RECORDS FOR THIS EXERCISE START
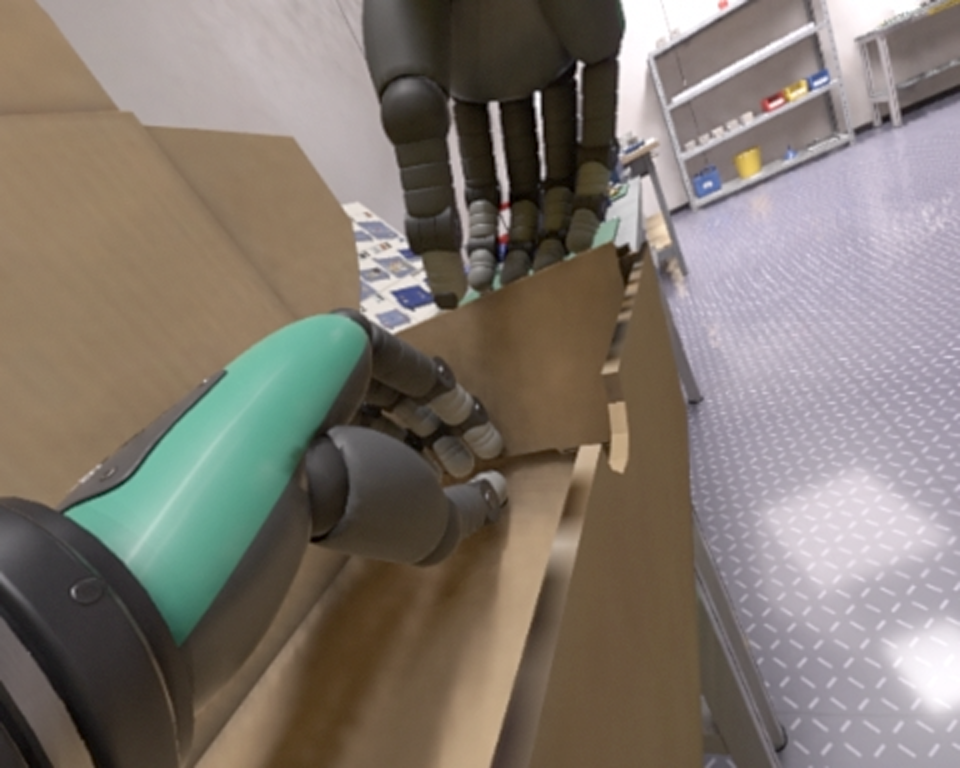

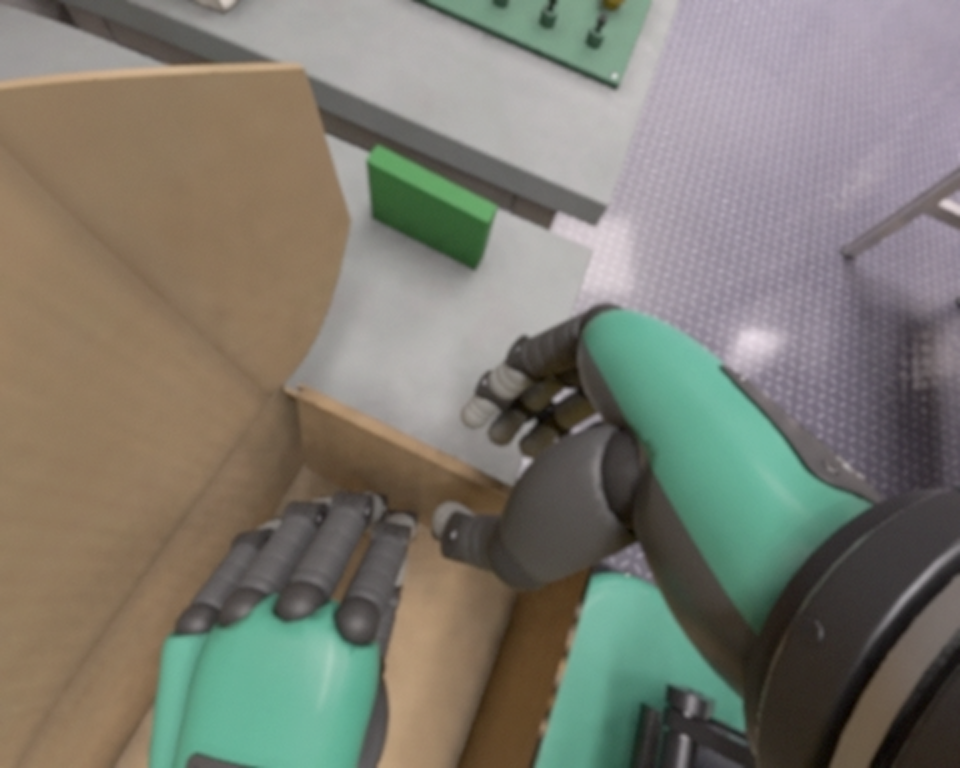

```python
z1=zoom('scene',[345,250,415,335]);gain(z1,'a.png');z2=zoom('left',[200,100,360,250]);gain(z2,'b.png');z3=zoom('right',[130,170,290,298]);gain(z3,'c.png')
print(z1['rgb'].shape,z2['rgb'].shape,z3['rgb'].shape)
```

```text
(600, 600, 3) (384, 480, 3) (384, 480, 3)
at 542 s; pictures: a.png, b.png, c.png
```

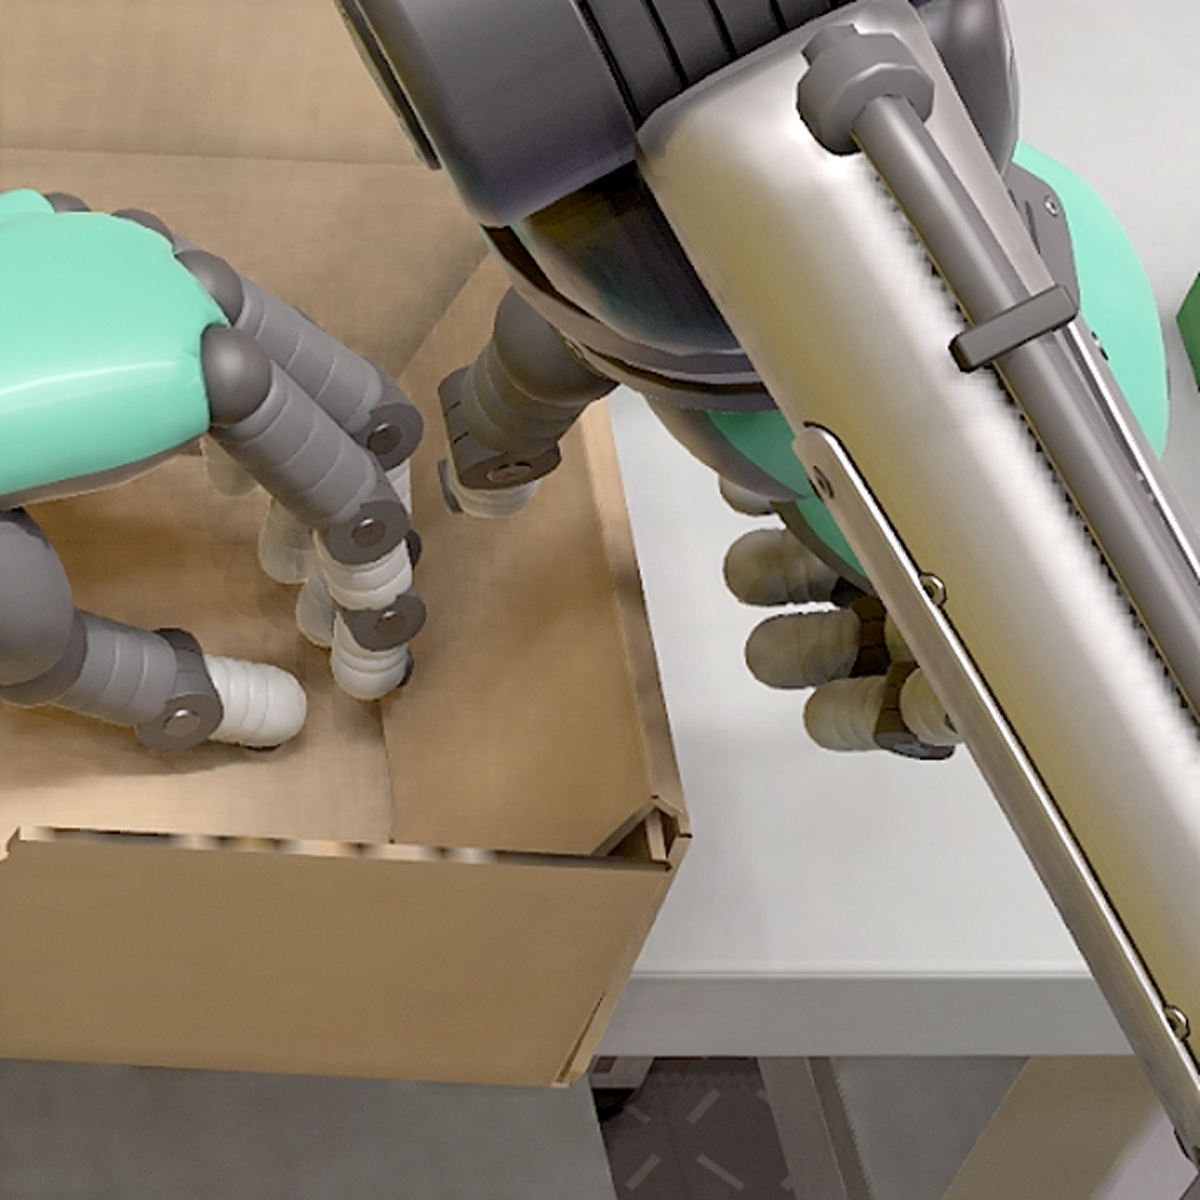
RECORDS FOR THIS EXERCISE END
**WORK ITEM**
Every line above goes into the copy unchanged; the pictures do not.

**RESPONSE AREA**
```python
z1=zoom('scene',[345,250,415,335]);gain(z1,'a.png');z2=zoom('left',[200,100,360,250]);gain(z2,'b.png');z3=zoom('right',[130,170,290,298]);gain(z3,'c.png')
print(z1['rgb'].shape,z2['rgb'].shape,z3['rgb'].shape)
```

```text
(600, 600, 3) (384, 480, 3) (384, 480, 3)
at 542 s; pictures: a.png, b.png, c.png
```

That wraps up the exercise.